4月号
100年前、ボーイスカウト活動は神戸で産声をあげた
今年、つまり2012年は、兵庫県のボーイスカウトにとって重要な意味を持つ年である。ボーイスカウト歴史のページをめくって、そのあゆみを振り返ってみよう。
今から155年前の1857年、ボーイスカウトの創始者であるベーデン・パウエル(B-P)が、今年オリンピックが開催されるイギリス・ロンドンで誕生した。B-Pは軍人として活躍し、退役後、野外活動を通じて青少年の健全な育成を目指したが、その嚆矢となった実験キャンプが今から105年前の1905年にイギリスのブラウンシー島でおこなわれ、20名の少年たちが参加した。これをもとに『スカウティング・フォア・ボーイズ』という本が出版され、それを読んだ少年たちが自発的に組織をつくって活動をはじめたことがボーイスカウト活動の源流といわれている。
ボーイスカウトはほどなくして日本にも伝わったが、最初にこれを採り入れたのは神戸であった。1912年にイギリス人の宣教師、ウォーカーが、英米の子どもたち27名の隊を発足させたのが日本におけるボーイスカウトのはじまりだ。つまり、日本の、そして兵庫県のボーイスカウトは今年で創設100年という節目を迎えたということになる。ちなみに同年にはB-vPも来日、日本初のボーイスカウト隊と面会している。
やがて日本人の子どもたちにも活動は広まり、1923年には日本人によるはじめてのウルフ・カブ隊(小学校3~5年生の組織)が、古田誠一郎により須磨で誕生した。その偉業を讃える銅像、ウルフ・カブ像は、須磨浦公園に二本の指を空に高々と掲げて立っている。銅像の作者は神戸を代表する彫刻家の故・新谷琇紀氏。日本ボーイスカウト兵庫連盟30周年を記念し、1980年に当時の現役の隊員をモデルとして制作されたものだ。
その後、日本人によるボーイスカウト団は数多く結成されスカウト活動は広まるも戦争で停滞。しかし、ボーイスカウトは地域に根付いていたために戦後すぐ活動は復活し、1950年に日本ボーイスカウト兵庫連盟を結成。今から60年前の1952年には年少(カブ)および年長(シニアー)のプログラムが実施された。以降は隊員数も増加、活動は活況を示すようになった。

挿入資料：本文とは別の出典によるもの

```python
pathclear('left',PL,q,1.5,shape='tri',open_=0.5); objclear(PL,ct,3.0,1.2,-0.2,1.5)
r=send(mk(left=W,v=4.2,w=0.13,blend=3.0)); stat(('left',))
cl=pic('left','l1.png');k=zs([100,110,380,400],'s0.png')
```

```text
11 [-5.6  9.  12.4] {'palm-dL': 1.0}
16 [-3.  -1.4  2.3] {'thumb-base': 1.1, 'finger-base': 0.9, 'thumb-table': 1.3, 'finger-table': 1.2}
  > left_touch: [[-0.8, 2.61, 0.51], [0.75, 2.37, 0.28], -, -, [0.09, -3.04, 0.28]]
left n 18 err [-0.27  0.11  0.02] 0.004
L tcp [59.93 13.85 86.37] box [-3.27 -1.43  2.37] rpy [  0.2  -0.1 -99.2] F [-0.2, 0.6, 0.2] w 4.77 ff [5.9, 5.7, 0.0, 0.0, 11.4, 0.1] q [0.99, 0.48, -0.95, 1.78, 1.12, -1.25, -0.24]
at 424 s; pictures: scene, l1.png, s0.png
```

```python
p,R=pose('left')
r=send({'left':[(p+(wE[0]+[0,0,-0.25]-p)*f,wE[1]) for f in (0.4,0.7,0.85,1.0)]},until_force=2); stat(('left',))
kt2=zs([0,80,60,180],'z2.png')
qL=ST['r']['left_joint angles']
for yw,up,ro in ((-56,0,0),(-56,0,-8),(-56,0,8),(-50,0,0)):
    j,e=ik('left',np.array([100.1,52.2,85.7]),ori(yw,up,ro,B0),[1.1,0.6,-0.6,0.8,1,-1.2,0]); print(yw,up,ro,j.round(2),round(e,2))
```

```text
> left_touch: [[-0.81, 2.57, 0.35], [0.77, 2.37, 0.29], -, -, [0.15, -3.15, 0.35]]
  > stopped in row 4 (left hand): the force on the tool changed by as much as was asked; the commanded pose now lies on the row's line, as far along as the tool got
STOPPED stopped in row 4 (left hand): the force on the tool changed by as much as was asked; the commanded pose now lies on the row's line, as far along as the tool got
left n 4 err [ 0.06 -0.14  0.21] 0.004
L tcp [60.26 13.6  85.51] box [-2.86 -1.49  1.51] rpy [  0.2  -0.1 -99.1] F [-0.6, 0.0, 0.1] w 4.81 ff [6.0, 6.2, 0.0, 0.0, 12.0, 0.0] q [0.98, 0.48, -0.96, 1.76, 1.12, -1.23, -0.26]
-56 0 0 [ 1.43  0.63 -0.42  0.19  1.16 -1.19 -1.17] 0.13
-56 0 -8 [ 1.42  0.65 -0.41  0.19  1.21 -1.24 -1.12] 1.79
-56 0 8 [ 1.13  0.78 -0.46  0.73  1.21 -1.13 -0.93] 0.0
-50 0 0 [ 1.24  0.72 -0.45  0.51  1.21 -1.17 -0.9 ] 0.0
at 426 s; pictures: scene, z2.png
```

日本ボーイスカウト兵庫連盟は、国際交流も積極的に行ってきた。ちょうど180年前、尾張から江戸へ向かっていた宝順丸が遭難、14ヶ月後にアメリカ・ワシントン州沖に漂着した。この時、乗組員14名のうち生き残っていたのは音吉、久吉、岩吉の3名、いわゆる〝三吉〟のみだったが、彼らはアメリカ・インディアンのマカ族の人たちに助けられ、その後異国の地でたくましく生き、通訳や日本最初の聖書翻訳など活躍した。この史実にもとづき、日本ボーイスカウト兵庫連盟は1989年に現地のシアトル第53隊との交流を契機に記念碑を建立、2006年には宝順丸の精巧な模型を兵庫県の姉妹州である米国ワシントン州ニアベイのマカ族博物館に寄贈した。
私も、この国際交流活動に兵庫県ボーイスカウト振興財団で常任理事として参加し、日本ボーイスカウト兵庫連盟の役員として長年、運営に携わるという光栄に預かった。神戸でボーイスカウト活動は産声をあげ100年、日本人によるはじめてのウルフ・カブ隊がこの地・須磨で誕生して来年90周年を迎える。私が、指導してきた神戸第23団は、ウルフ・カブ像のお膝元の須磨で活動をつづけ、今年創設60年を迎える。
青少年の健全な育成は、未来の社会に必ずや貢献する。ボーイスカウトの精神は、いまの日本、そして世界に求められている。この記念すべき機会に、その使命の大きさを実感する。